Vous avez dit crise ?

Dangers nucléaires, dégradation de la biosphère, mondialisation dévastatrice, la famine en Afrique, conflits etno-politico-religieux, chômage et autant d’autres menaces sont abondamment utilisées pour décrire la réalité que nous vivons aujourd’hui. En croire les sujets traités dans les médias, nous sommes condamnés à ne pas avoir d’avenir. Tel le personnage de Shakespeare, constatant que les choses ont changé et qu’elles sont devenues folles, nous pouvons que conclure que notre époque est désaxée[i][1]. Cette formulation s’applique admirablement à notre époque et à ce que nous vivons depuis une dizaine d’années.

Il semble y avoir un certain consensus mondial sur la nécessité de relier que les mauvaises nouvelles, nous condamnant de ce fait à un cynisme et un pessimisme nous laissant impuissants face à la réalité. L’écrivain Ortega y Gasset, conclut sur les événements qui marquent son siècle  que « Nous ne savons pas ce qui se passe, et c’est précisément cela qui se passe… »[2] Le cynisme et le pessimisme ambiants ne nous permettent pas de mettre des mots sur ces phénomènes et d’y participer.  Car,  comme le met en lumière Mohammed Iqbal, Dieu a donné la faculté à l’Homme de nommer les choses, c’est-à-dire d’en former des concepts, et en former des concepts, c’est s’en saisir.[3]

Pour décrire cette réalité que nous vivons, le terme crise semble faire l’unanimité  dans le langage public et médiatique.  La crise est associée au jugement et à la prise de décision entre différentes tendances conflictuelles par son étymologie[4]. Dans le langage courant, ce terme désigne un état passager, exceptionnel et temporaire auquel il faut mettre fin de façon à revenir à la situation antérieure.  En termes économiques, cela équivaut à penser que nous renouerons un jour avec un progrès et une croissance ininterrompus. Or, croire en cela équivaut à apprécier le présent qu’en surface et oublier  que « le présent est aussi travaillé en profondeur par des sapes souterraines »[5]. La période que nous vivons n’est pas une crise, mais une métamorphose qu’il faut apprendre à comprendre et appréhender de façon à en réduire le péril. La métamorphose à la différence de la crise, implique que face à une difficulté ou un obstacle qui ne peuvent être absorbés, un système a deux choix : soit se régénérer, soit dégénérer. On est face à des mutations porteuses de menaces mais également à de formidables promesses, qui ne demandent qu’à se réaliser. Tout ce qui se passe actuellement ne nous conduit pas forcement à une catastrophe.
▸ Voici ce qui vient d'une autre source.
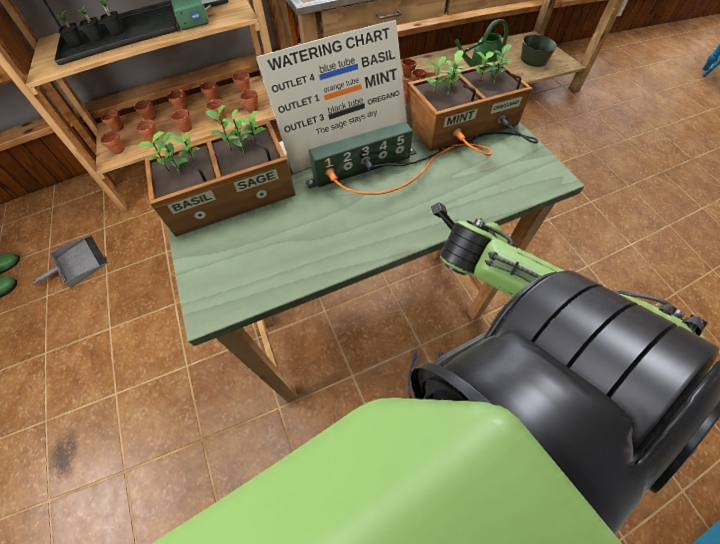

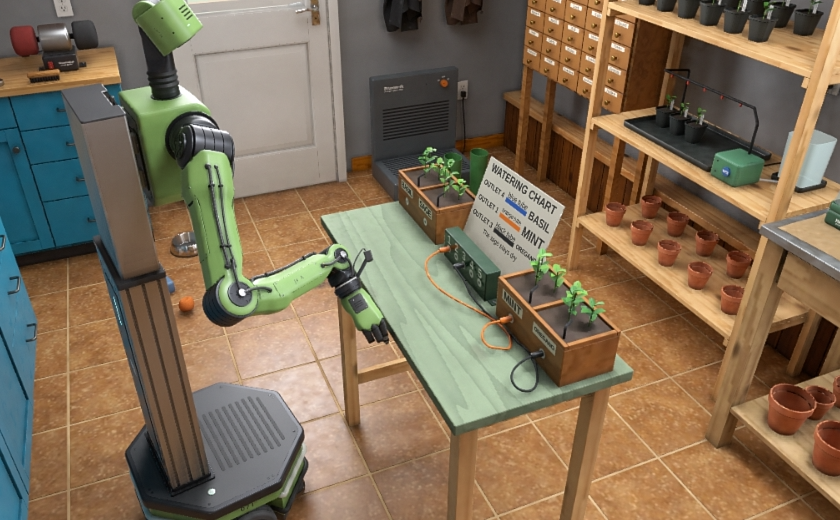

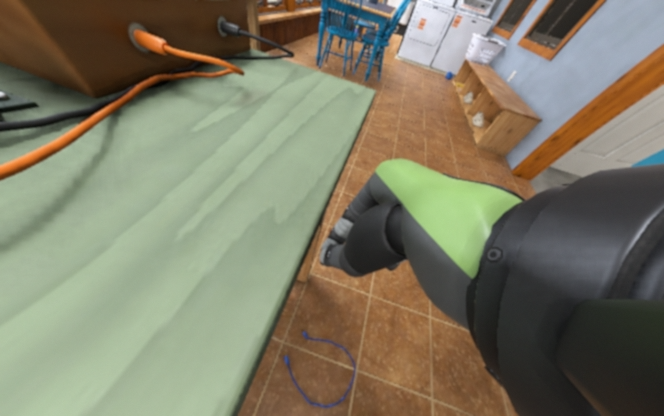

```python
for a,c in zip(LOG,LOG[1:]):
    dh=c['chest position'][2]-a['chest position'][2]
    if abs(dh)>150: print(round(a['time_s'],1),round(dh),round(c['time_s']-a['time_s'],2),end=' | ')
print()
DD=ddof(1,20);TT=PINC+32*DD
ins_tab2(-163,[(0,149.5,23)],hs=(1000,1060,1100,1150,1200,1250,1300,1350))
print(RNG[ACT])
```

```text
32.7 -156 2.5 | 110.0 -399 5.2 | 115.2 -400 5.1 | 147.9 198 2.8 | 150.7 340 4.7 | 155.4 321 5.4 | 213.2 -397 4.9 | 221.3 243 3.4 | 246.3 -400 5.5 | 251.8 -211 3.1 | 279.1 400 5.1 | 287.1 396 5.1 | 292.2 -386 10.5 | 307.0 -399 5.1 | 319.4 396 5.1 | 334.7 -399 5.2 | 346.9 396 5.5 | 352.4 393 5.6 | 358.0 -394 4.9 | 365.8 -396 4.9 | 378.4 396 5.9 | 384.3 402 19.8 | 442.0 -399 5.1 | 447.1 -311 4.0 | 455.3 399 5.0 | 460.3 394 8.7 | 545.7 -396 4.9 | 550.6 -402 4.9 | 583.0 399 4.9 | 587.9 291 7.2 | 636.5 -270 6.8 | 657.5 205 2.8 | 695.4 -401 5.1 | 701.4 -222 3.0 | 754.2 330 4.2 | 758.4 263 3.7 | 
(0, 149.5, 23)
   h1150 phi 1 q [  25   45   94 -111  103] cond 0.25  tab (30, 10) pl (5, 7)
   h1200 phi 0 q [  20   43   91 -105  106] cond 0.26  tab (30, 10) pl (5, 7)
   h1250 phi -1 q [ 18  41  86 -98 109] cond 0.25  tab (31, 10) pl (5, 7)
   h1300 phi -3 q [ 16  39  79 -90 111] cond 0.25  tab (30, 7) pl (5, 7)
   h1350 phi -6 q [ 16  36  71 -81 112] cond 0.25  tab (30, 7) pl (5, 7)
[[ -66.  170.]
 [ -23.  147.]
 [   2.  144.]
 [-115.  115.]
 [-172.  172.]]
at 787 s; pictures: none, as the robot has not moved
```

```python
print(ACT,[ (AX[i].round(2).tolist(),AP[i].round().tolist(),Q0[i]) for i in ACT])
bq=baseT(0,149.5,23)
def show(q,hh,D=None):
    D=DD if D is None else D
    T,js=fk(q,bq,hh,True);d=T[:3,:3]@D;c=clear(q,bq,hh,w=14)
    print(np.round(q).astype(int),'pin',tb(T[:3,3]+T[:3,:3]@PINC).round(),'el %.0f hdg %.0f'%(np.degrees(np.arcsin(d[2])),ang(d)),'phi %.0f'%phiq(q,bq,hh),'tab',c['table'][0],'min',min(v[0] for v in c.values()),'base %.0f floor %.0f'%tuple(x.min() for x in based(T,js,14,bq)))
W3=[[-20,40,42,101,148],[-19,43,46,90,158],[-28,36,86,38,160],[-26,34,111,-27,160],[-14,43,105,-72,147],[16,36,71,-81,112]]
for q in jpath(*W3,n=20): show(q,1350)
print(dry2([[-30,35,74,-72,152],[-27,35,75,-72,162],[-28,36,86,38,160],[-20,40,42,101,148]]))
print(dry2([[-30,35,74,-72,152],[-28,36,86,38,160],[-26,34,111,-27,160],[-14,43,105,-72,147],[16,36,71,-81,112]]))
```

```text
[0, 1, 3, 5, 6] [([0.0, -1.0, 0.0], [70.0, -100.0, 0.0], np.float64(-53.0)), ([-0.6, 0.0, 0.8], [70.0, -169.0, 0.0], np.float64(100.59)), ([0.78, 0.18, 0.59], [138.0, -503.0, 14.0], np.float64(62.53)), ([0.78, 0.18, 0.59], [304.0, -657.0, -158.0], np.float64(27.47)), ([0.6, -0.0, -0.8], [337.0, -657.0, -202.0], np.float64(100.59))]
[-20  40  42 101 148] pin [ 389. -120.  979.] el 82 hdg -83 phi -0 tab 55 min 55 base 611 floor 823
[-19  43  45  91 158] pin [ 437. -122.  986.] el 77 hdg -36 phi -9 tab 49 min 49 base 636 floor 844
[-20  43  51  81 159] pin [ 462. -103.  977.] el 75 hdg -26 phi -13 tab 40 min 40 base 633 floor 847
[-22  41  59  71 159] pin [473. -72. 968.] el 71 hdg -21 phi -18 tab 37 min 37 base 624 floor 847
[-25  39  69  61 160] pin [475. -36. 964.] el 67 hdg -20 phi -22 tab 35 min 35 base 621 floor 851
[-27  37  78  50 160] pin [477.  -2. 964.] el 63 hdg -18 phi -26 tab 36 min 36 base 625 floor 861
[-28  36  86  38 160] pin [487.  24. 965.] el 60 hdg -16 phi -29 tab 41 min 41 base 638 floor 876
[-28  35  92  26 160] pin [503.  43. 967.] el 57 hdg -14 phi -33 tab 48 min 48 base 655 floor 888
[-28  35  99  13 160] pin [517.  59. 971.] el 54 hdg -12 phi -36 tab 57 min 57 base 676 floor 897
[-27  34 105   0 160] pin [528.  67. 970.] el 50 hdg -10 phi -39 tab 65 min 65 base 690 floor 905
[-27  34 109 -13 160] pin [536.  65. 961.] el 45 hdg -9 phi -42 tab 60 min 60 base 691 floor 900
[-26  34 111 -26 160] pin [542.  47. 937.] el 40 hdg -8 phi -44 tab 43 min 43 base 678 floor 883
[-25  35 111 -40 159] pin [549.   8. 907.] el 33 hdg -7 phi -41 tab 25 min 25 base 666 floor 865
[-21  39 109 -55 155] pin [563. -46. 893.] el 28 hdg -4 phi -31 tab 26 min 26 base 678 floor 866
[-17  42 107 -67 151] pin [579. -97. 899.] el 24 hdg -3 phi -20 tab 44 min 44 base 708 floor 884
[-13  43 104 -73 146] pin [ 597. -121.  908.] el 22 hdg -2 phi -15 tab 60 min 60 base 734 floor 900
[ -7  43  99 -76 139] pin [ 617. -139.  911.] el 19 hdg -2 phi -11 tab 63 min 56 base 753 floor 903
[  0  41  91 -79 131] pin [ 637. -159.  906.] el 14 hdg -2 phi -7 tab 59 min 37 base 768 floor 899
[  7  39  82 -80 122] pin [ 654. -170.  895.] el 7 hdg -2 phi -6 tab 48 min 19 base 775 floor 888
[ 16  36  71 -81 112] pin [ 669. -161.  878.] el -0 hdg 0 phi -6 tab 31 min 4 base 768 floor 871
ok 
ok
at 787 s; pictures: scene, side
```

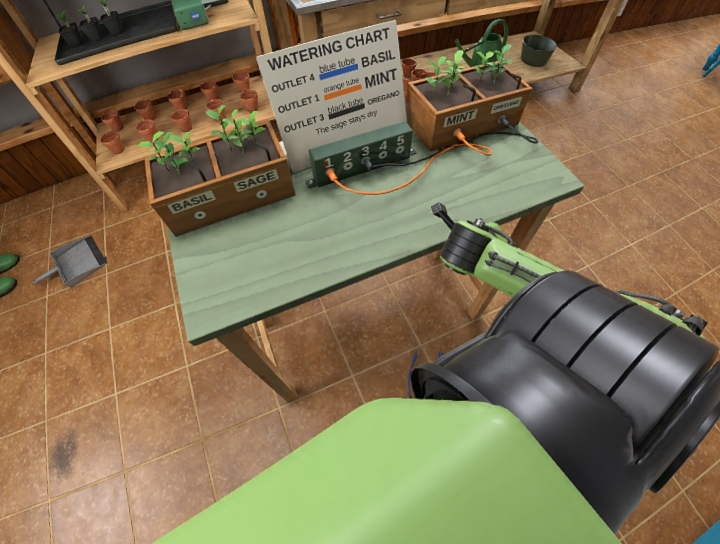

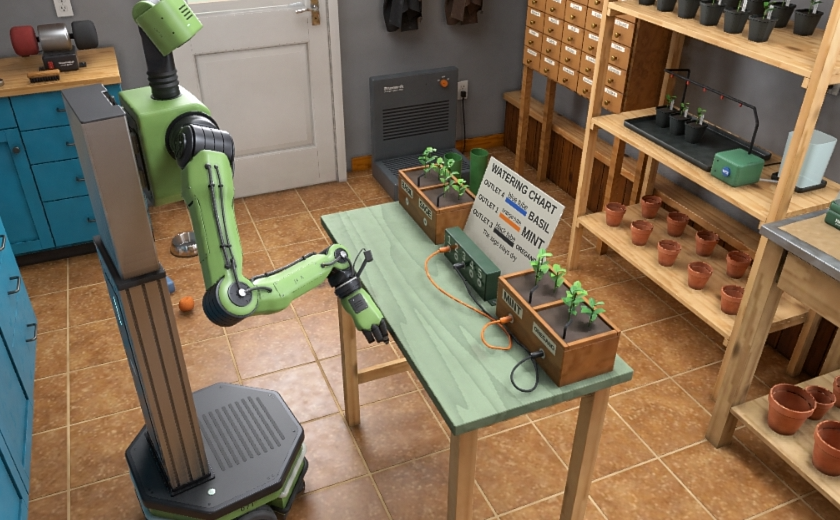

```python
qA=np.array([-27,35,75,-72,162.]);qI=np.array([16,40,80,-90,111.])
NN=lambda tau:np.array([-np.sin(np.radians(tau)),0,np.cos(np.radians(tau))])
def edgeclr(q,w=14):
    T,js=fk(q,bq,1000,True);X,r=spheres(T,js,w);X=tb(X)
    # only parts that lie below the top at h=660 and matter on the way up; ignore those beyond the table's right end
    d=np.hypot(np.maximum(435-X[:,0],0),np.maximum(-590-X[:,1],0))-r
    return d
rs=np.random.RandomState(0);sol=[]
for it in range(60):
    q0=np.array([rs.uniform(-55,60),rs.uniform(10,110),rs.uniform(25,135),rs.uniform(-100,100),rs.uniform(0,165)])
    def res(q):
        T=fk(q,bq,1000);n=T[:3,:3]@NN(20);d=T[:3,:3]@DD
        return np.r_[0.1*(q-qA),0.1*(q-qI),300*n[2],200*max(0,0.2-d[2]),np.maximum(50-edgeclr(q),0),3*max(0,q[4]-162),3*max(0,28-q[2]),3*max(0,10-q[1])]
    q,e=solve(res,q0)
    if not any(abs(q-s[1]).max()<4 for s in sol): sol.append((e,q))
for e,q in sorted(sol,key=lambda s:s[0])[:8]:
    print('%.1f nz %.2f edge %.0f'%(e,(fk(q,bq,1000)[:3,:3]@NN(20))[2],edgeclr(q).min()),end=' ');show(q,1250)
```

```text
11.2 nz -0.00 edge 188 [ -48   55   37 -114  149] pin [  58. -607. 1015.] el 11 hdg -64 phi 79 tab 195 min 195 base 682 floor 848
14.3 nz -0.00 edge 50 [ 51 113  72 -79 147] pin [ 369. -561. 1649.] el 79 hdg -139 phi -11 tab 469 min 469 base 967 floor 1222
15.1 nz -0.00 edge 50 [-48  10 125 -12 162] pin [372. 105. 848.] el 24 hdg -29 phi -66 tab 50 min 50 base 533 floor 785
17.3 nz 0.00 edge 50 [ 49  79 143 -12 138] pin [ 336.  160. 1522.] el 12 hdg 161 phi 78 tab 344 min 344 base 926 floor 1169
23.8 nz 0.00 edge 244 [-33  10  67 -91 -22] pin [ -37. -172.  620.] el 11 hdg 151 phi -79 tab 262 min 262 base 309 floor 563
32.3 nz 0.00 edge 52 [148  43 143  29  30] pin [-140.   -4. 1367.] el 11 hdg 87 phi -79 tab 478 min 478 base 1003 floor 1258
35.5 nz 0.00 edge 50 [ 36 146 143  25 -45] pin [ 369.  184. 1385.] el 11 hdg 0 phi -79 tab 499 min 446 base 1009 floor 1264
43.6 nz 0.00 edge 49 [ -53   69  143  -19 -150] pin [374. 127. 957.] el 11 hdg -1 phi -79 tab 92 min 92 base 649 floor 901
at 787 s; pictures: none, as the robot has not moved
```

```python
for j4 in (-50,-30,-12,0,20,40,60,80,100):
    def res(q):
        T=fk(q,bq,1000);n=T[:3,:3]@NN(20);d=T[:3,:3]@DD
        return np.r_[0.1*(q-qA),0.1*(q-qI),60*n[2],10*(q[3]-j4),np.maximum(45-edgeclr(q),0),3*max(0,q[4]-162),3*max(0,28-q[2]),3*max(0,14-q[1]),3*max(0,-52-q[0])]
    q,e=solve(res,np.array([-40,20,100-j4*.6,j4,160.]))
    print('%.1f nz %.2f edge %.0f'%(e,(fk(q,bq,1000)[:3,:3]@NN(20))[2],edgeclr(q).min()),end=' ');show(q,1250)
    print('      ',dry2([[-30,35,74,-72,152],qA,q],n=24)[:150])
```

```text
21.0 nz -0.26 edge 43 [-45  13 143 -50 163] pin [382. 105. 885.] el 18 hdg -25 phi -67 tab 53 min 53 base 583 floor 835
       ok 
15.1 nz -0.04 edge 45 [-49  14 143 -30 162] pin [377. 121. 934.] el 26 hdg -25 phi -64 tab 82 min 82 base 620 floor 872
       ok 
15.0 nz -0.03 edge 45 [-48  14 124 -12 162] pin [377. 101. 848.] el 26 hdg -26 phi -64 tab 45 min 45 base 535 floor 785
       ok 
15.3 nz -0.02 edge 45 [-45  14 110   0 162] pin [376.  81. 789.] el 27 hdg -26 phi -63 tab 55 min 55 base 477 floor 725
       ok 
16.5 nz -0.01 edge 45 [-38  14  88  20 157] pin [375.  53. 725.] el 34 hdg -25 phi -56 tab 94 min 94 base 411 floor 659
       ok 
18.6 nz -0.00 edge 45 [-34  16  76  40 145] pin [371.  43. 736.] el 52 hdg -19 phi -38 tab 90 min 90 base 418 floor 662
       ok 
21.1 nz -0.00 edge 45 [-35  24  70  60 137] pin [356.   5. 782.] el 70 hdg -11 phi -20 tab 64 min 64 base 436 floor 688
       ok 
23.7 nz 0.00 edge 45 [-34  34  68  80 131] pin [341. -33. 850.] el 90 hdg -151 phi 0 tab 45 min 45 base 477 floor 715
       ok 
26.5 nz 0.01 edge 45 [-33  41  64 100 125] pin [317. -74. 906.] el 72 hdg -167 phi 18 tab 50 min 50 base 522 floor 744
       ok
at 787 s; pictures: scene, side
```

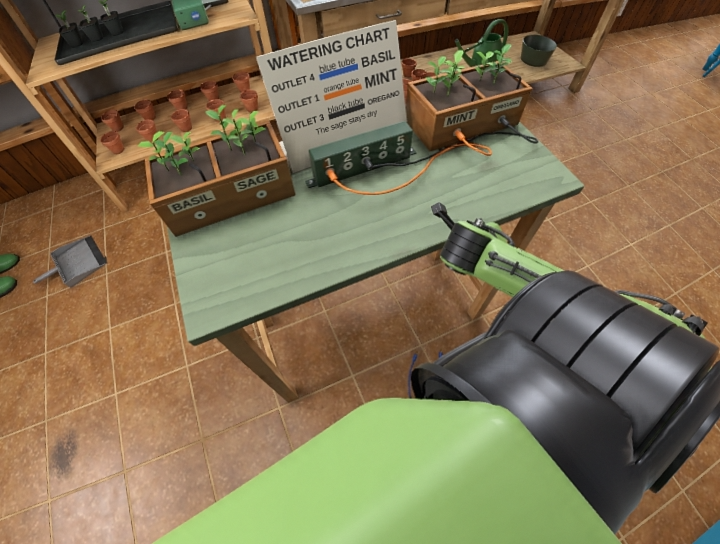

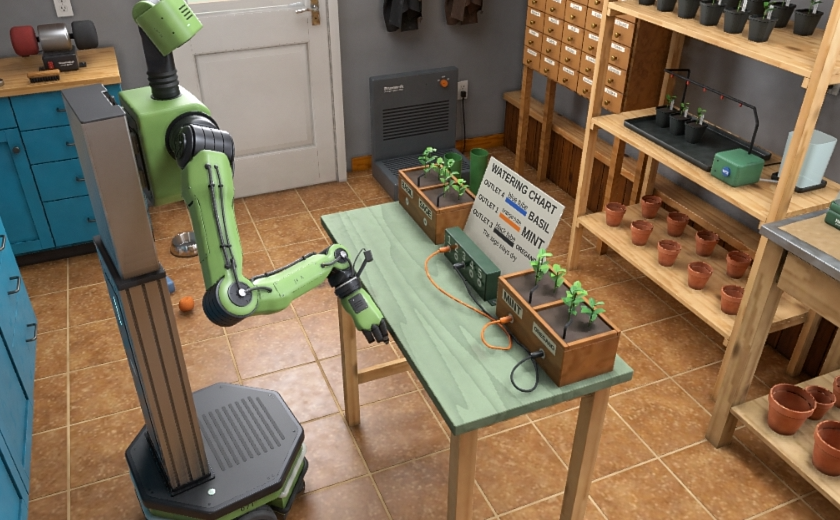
Il y a plusieurs mutations aujourd’hui que le terme crise n’est pas en mesure de mettre en évidence pour décrire la réalité du monde. Ibn ‘Haldûn abordait déjà en son temps cette nécessité d’aborder la réalité autrement qu’en surface :

« Lorsque les conditions de l’existence se trouvent ainsi entièrement bouleversées, on dirait que la création change jusqu’en ses fondements, que l’univers connaît une mutation radicale. C’est alors comme un monde nouveau que fait naître une création nouvelle. »[6]

En 2008, l’apogée du capitalisme financier déconnecté de l’économie réelle a généré une crise mondialisée, et à cela, se combine une succession de diverses crises enchevêtrées. Face à ces événements, plusieurs réformes interdépendantes les unes des autres se sont mises en places. Le paradoxe réside dans le fait que ni les médias, ni les sociologues ne mettent en avant ces réformes, sources probables du meilleur qui peut se produire. Or, il y a beaucoup de domaines où la métamorphose est entrée en activité[7].

La question reste de savoir comment allons-nous vivre ces métamorphoses et participer à ces mutations ? Nous verrons, dans les prochains articles, quelques exemples de métamorphoses porteuses d’espoir pour l’avenir.

 


[1] Hamlet l’un des personnages de Shakespeare conclut après avoir constaté que les choses ont changé et qu’elles sont devenues folles que son époque est désaxée (The time is out of joint ). Hamlet, Act I, scène 5.

[2] José Ortega y Gasset (1883-1955), La révolte des masses (1929).

[3] Mohammed Iqbal (1877-1938), Reconstruire la pensée religieuse de l’islam, éditions du Rocher.

[4] Le mot crise est issu du grec Κρίσις

[5] Edgar Morin, la voie, 2010, éditions Fayard.

[6] Ibn Khaldoun, La Muqaddima, extraits, Centre pédagogique Maghribin, Hachette-Alger, Paris, 1965, p.36.

[7] Edgar Morin distingue quatre domaines à travers lesquels un réel espoir d’un meilleur vivre ensemble se   manifeste : une régénération de la pensée politique, une réforme de la pensée et de l’éducation, une politique de la civilisation et une politique de l’humanité.